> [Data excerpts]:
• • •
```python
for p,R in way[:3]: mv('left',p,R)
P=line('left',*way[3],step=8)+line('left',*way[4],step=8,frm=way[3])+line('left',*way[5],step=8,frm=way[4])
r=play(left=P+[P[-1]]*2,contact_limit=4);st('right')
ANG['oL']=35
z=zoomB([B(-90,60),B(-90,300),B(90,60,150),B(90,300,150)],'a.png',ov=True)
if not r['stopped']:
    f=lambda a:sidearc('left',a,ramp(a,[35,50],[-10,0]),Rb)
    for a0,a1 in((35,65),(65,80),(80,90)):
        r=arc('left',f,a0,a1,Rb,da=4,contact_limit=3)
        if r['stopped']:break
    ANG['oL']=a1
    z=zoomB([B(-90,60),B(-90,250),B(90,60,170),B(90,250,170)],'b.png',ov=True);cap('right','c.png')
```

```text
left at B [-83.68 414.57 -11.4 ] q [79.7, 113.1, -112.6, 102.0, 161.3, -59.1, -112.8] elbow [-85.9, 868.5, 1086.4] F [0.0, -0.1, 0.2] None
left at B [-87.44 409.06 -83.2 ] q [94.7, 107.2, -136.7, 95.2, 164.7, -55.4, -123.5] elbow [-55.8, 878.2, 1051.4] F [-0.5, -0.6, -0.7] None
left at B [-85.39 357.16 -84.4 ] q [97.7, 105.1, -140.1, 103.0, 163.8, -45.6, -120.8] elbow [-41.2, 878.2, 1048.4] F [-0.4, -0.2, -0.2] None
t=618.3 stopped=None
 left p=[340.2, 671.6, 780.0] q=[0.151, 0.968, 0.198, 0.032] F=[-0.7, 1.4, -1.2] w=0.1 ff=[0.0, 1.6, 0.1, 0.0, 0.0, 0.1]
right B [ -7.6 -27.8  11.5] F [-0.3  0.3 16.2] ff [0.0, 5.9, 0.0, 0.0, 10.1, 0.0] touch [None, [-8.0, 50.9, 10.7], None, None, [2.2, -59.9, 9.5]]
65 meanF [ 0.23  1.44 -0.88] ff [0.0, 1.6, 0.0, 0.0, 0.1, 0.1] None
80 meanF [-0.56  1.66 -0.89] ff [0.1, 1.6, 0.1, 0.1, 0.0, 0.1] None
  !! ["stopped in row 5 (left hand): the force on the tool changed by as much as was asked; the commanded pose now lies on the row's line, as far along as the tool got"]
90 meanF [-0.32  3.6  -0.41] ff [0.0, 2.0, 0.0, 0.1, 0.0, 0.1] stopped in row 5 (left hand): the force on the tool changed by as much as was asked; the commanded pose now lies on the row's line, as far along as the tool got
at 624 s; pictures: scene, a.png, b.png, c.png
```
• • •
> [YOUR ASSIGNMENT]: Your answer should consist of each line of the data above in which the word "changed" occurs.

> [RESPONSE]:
  !! ["stopped in row 5 (left hand): the force on the tool changed by as much as was asked; the commanded pose now lies on the row's line, as far along as the tool got"]
90 meanF [-0.32  3.6  -0.41] ff [0.0, 2.0, 0.0, 0.1, 0.0, 0.1] stopped in row 5 (left hand): the force on the tool changed by as much as was asked; the commanded pose now lies on the row's line, as far along as the tool got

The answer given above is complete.